Non-linear evolution of the unstratified polydisperse dust settling instability

Faculty of Aerospace Engineering, Delft University of Technology, Kluyverweg 1, 2629 HS Delft, The Netherlands

^★ Corresponding author: hossam.saed@gmail.com

Received: 7 March 2025
Accepted: 14 July 2025

Abstract

Context. The dust settling instability (DSI) is a member of the resonant drag instability family, and is thus related to the streaming instability (SI). Linear calculations found that the unstratified monodisperse DSI has growth rates much higher than the SI even with lower initial dust-to-gas ratios. However, recent non-linear investigation found no evidence of strong dust clumping at the saturation level.

Aims. We seek to investigate the non-linear saturation of the mono- and polydisperse DSI. We examine the convergence behaviour with regard to both the numerical resolution as well as the number of species. By characterising the morphology of the dust evolution triggered by the DSI, we can shed more light on its role in planetesimal formation.

Methods. We performed a suite of 2D shearing box hydrodynamic simulations with the code IDEFIX, both in the mono- and polydisperse regimes. We focussed on the time evolution of the maximum dust density, noting the time at which the instability is triggered, and analysed the morphology of the resultant structure.

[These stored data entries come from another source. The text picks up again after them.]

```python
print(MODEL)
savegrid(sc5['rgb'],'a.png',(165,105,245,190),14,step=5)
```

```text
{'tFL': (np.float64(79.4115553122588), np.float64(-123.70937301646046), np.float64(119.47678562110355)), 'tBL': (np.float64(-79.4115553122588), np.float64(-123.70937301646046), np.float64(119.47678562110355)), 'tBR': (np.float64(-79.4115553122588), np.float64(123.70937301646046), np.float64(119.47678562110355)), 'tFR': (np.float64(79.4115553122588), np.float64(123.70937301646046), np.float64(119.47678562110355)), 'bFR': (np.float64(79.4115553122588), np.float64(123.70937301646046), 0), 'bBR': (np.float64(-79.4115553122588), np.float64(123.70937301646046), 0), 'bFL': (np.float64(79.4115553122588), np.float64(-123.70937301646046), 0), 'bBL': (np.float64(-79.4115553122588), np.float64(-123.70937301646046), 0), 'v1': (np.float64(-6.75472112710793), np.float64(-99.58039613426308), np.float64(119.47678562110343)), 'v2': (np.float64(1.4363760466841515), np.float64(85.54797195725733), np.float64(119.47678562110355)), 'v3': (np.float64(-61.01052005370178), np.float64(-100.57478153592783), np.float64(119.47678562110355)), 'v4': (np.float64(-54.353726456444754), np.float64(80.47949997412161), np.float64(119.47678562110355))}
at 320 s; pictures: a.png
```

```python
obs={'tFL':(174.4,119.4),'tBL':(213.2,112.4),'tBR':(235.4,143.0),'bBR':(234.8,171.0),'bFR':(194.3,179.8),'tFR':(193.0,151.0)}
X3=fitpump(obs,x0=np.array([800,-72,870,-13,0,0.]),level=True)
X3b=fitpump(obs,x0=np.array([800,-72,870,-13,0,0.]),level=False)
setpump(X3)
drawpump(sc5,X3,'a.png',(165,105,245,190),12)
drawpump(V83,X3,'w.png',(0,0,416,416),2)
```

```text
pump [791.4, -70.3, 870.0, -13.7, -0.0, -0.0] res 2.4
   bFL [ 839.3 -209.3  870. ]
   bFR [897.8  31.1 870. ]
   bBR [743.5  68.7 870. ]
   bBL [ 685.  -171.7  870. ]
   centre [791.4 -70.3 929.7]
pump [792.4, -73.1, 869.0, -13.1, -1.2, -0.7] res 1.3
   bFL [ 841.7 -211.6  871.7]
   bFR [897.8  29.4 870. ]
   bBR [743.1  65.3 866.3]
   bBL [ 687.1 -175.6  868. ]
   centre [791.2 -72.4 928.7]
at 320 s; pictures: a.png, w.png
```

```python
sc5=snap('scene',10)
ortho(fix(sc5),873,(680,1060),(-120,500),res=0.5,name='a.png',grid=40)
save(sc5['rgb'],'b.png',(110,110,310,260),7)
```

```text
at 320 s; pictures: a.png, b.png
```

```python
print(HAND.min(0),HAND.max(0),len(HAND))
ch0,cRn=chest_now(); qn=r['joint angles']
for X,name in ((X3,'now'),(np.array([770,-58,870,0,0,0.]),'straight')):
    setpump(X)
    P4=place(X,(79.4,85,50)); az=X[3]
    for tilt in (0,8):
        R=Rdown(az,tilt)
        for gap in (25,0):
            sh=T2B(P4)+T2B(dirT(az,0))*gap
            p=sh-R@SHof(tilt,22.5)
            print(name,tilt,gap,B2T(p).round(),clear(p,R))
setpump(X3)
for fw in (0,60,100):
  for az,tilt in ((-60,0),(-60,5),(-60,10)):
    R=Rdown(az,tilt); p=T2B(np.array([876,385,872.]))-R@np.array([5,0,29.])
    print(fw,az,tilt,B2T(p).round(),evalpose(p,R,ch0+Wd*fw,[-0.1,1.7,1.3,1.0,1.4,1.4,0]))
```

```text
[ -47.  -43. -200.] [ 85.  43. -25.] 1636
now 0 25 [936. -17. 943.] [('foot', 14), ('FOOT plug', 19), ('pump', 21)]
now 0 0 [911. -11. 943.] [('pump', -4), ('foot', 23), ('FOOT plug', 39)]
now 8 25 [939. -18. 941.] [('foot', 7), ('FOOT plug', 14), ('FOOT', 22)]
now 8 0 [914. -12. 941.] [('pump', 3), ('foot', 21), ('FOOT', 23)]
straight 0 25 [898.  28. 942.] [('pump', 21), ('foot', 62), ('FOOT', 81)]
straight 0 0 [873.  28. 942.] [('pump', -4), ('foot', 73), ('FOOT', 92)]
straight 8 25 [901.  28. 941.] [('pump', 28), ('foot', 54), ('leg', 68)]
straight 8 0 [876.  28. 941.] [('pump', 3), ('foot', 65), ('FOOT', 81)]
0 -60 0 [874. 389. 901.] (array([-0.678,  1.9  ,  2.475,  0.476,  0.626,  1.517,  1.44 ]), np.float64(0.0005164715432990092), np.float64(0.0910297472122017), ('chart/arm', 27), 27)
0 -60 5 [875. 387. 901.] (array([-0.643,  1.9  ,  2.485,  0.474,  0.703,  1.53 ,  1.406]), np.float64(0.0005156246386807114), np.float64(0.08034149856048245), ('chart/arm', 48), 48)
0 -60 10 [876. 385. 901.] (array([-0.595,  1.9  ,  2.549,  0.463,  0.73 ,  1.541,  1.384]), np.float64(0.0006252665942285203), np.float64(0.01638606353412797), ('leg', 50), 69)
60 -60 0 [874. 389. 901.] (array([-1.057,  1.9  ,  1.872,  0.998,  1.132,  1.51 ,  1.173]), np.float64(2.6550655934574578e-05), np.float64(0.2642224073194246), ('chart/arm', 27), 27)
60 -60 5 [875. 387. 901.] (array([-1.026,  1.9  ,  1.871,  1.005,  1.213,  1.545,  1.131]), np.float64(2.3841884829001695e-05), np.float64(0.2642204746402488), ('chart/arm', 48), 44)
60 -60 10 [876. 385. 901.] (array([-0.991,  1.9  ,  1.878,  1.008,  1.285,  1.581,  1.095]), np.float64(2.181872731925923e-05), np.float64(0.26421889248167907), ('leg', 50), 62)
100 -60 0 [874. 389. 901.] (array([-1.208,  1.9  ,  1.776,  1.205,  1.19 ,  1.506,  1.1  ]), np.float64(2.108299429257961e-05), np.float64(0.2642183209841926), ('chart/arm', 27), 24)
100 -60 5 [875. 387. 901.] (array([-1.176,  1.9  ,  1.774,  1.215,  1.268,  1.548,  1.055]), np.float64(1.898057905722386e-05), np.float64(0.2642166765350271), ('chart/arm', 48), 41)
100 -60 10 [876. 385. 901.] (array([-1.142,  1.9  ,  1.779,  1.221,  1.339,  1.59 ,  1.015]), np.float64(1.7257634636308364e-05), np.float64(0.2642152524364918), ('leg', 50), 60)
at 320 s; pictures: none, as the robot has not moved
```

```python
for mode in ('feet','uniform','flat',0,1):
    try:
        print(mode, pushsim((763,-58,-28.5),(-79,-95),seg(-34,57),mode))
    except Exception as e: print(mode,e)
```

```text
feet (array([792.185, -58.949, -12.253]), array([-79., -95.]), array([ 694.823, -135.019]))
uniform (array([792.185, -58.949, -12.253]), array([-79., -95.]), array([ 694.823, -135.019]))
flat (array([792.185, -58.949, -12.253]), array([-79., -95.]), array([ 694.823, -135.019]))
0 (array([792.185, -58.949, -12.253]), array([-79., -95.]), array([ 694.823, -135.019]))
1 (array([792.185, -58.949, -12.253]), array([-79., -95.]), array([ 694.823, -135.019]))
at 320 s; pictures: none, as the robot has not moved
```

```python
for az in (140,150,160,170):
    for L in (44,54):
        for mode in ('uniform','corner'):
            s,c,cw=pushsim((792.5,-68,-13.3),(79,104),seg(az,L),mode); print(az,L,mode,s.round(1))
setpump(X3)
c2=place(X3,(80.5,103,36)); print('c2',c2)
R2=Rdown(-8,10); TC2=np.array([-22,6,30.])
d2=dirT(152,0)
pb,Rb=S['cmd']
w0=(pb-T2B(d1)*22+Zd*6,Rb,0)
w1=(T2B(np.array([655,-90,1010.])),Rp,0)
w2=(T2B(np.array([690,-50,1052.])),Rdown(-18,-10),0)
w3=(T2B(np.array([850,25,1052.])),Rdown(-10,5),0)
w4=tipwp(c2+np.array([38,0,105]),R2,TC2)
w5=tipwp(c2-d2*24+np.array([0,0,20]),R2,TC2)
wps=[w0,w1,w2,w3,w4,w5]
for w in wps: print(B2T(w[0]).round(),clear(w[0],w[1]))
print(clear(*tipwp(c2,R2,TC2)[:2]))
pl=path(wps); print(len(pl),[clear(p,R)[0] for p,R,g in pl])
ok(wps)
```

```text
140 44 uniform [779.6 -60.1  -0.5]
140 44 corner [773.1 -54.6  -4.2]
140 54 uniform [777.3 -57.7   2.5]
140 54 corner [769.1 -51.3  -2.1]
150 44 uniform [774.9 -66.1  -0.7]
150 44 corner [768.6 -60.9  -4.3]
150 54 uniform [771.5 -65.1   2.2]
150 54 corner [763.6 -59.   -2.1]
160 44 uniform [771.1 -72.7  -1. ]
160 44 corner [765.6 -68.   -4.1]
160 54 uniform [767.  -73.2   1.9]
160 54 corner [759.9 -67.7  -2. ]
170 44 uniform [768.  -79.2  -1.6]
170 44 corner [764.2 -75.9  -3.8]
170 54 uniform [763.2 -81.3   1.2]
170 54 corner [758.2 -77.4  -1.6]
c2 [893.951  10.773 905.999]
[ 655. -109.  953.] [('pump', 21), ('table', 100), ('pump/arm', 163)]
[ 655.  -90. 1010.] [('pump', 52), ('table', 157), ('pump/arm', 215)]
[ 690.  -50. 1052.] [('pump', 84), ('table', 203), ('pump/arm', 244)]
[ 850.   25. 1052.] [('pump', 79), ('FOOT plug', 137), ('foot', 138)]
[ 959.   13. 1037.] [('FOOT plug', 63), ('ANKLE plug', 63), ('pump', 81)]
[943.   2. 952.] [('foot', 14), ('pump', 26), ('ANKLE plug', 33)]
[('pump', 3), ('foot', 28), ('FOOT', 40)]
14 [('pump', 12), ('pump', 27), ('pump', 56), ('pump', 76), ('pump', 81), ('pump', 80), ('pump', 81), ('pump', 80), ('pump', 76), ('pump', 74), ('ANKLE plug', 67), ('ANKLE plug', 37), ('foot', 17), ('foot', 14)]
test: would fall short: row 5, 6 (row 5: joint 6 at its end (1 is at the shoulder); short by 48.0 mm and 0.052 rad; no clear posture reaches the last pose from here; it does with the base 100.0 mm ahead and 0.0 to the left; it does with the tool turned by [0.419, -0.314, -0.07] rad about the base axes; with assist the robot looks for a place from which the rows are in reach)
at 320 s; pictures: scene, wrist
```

Results. In our monodisperse DSI simulations, the maximum dust density increases and the instability saturates earlier with a higher spatial resolution, with no signs of convergence yet. The polydisperse simulations do seem to converge with the number of species and produce maximum dust densities that are comparable to, albeit lower than, the monodisperse simulations. Different dust species tend to form adjacent but separate dust filaments, which may have implications on dust growth and further clumping.

Conclusions. The monodisperse DSI produces dust structure at densities high enough to likely lead to clumping. The polydisperse DSI produces lower but comparable dust densities at the same spatial resolution. Our idealised treatment suggests that the DSI is important for planetesimal formation, as it is less affected by the inclusion of a dust size distribution than the SI.